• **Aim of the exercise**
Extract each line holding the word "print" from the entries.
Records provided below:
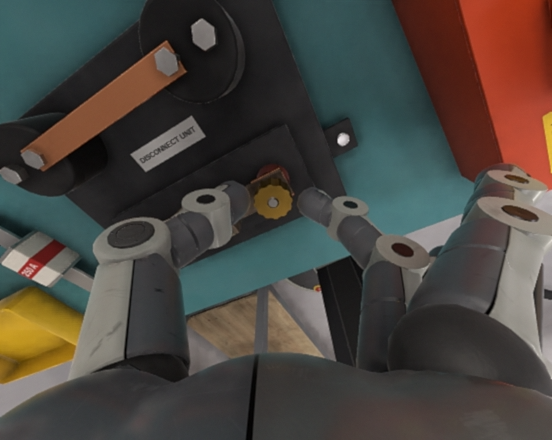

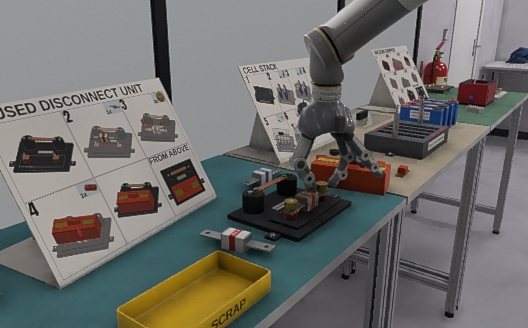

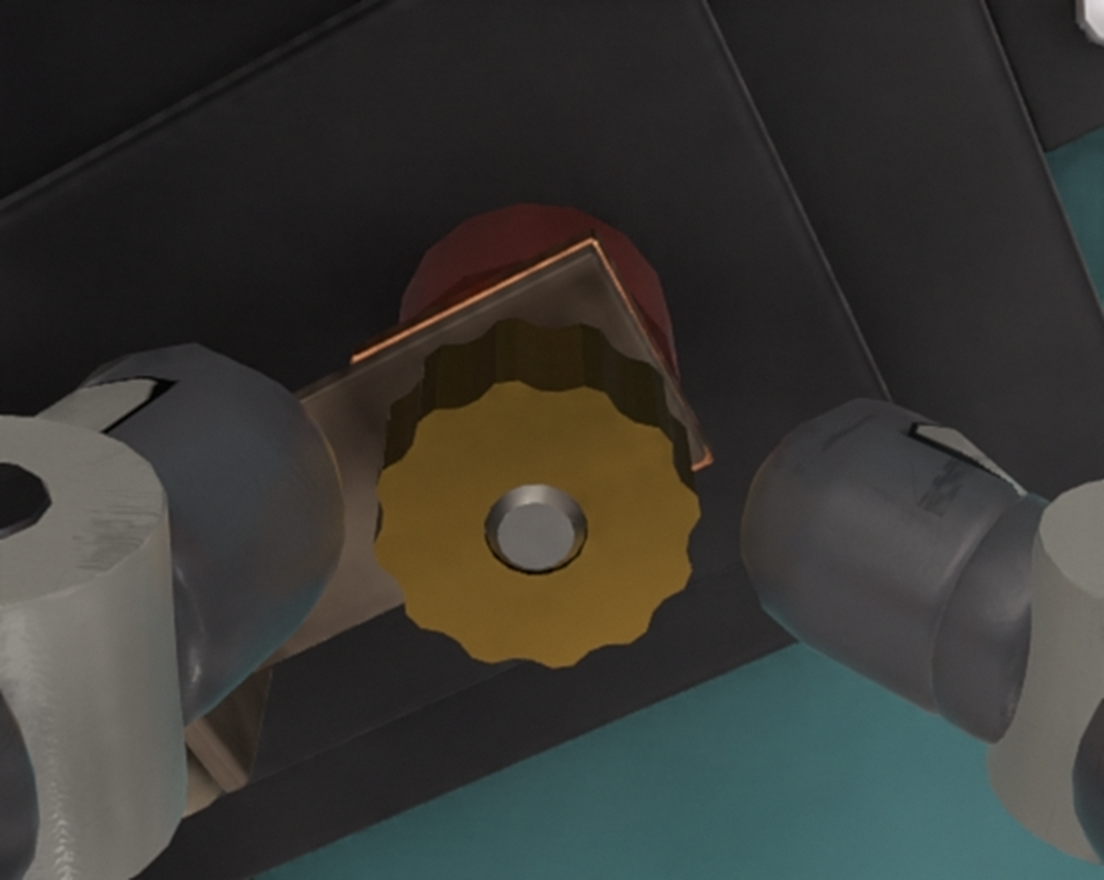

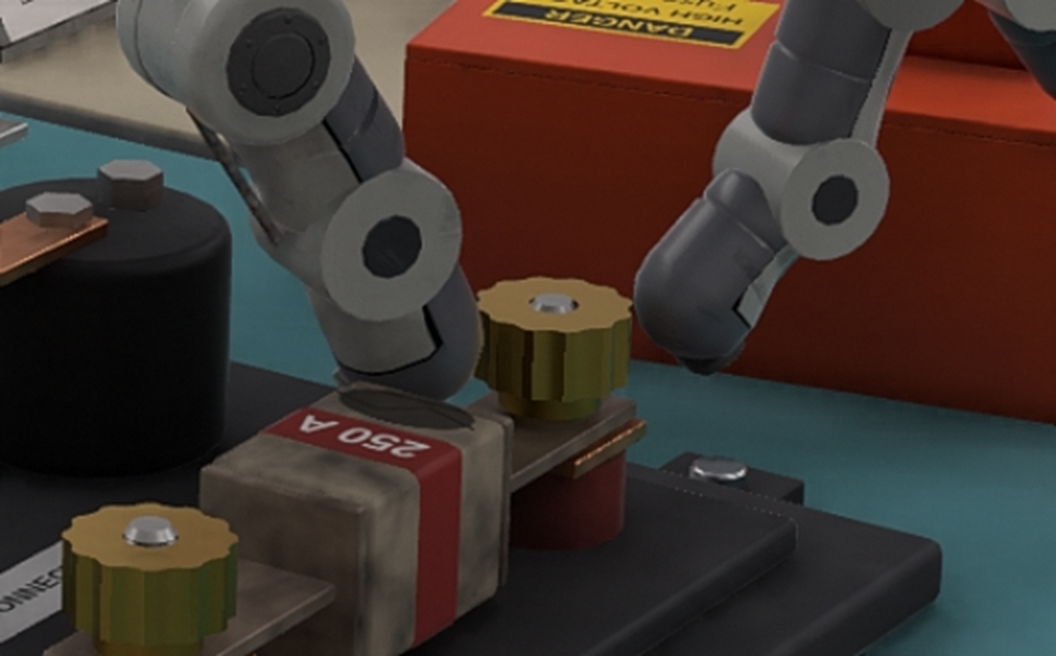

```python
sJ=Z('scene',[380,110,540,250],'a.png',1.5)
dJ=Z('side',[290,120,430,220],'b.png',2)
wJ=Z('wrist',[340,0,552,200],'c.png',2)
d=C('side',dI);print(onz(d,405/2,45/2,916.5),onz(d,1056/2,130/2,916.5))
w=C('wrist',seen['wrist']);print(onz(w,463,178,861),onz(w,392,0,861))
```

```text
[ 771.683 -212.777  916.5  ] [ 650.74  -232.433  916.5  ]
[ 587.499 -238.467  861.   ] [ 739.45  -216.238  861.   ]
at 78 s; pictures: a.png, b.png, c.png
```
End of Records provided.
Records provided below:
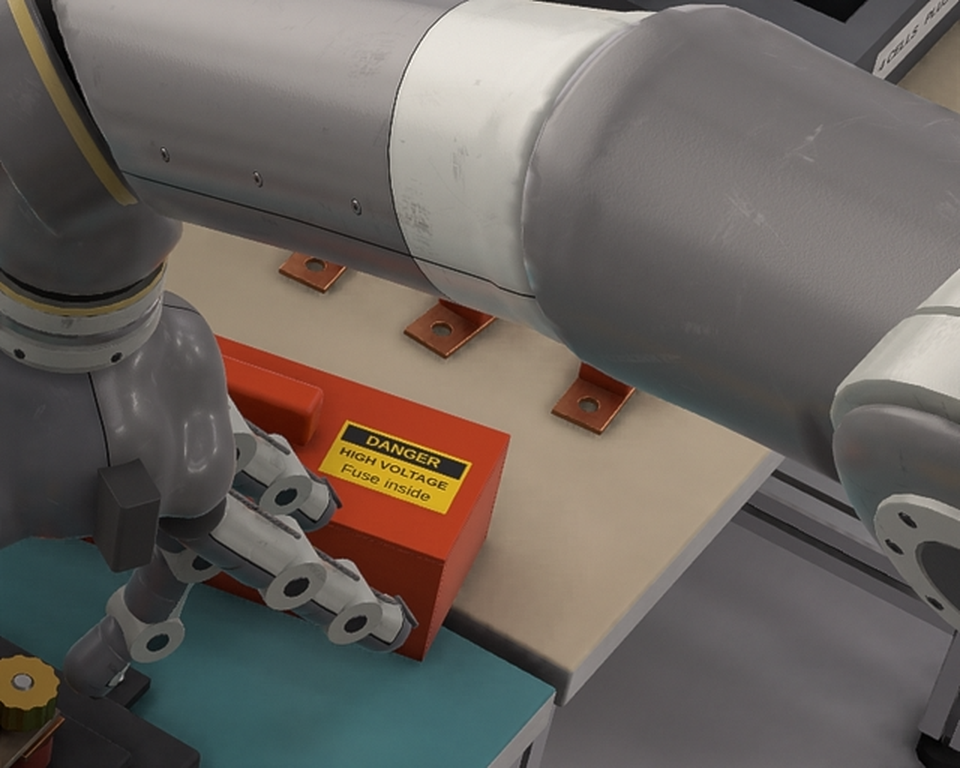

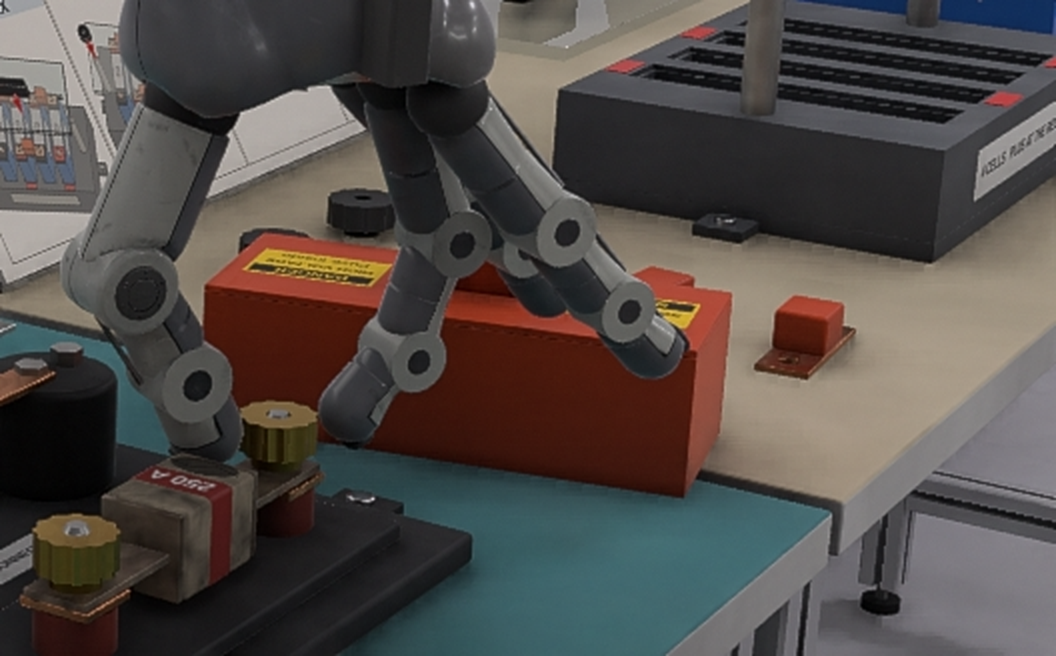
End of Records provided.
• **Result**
d=C('side',dI);print(onz(d,405/2,45/2,916.5),onz(d,1056/2,130/2,916.5))
w=C('wrist',seen['wrist']);print(onz(w,463,178,861),onz(w,392,0,861))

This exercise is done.